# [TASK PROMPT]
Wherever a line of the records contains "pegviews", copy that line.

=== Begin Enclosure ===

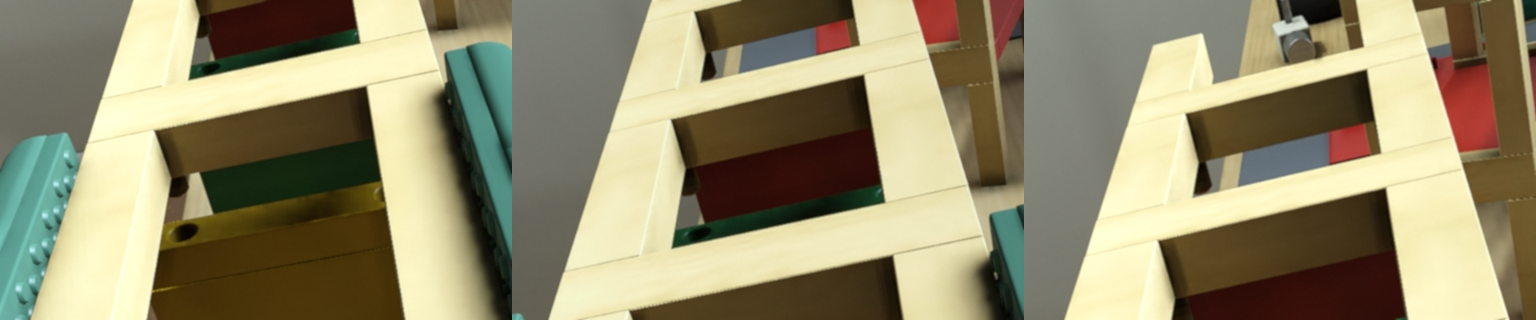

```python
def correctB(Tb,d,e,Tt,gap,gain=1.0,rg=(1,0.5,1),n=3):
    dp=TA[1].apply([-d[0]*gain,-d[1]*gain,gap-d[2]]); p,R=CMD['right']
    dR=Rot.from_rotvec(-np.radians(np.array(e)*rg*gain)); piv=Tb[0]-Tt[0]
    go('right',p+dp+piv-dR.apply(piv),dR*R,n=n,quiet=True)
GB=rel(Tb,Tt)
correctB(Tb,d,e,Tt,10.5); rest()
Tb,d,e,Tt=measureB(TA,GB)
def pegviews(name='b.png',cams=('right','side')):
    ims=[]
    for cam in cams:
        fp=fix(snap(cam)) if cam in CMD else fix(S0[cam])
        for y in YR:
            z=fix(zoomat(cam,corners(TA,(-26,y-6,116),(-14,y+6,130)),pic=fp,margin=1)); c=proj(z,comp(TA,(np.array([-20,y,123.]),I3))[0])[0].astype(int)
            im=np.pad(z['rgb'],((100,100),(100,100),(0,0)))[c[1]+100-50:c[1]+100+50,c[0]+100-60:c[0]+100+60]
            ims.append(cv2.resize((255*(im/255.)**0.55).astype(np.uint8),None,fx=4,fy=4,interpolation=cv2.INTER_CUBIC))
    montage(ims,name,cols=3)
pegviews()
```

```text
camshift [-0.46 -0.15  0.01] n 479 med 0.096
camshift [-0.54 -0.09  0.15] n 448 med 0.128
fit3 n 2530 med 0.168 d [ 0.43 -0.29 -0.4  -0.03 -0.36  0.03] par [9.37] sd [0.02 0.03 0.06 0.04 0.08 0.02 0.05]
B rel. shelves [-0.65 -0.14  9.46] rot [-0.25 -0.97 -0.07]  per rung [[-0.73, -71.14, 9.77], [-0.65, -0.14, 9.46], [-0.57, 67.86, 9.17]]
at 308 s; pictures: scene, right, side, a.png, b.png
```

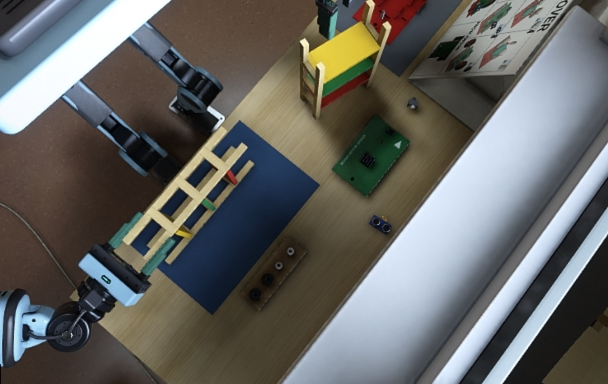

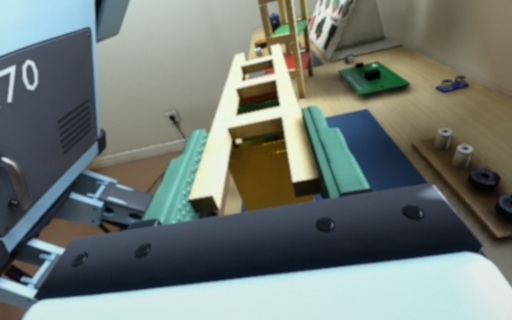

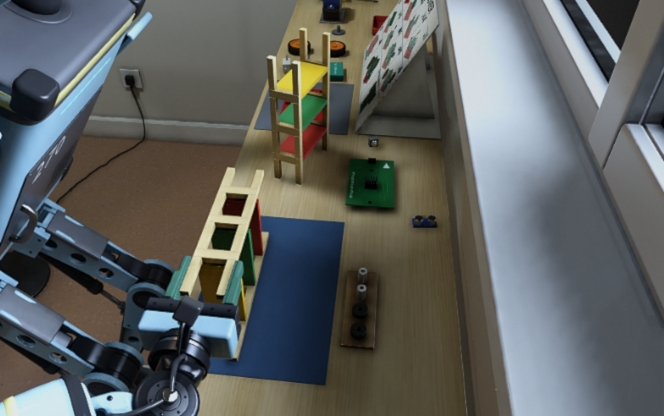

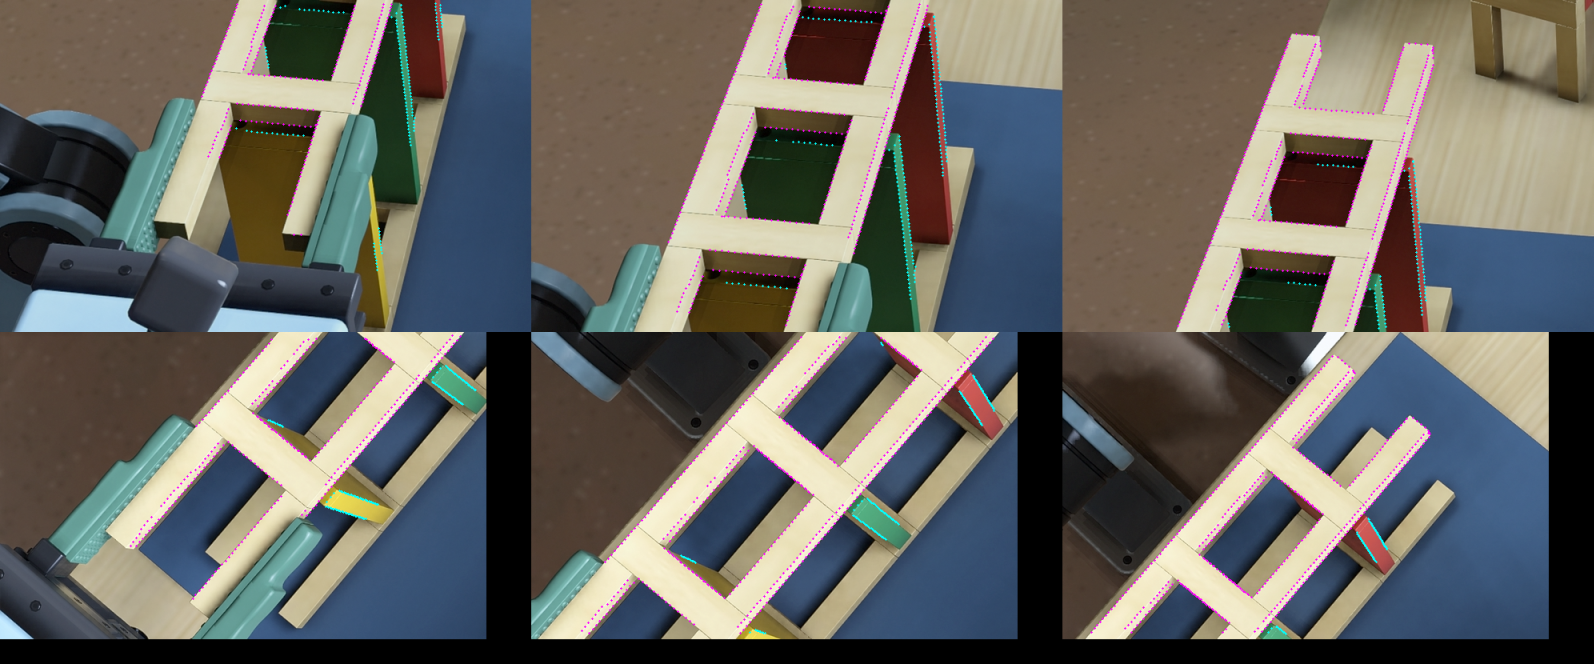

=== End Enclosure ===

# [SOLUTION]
def pegviews(name='b.png',cams=('right','side')):
pegviews()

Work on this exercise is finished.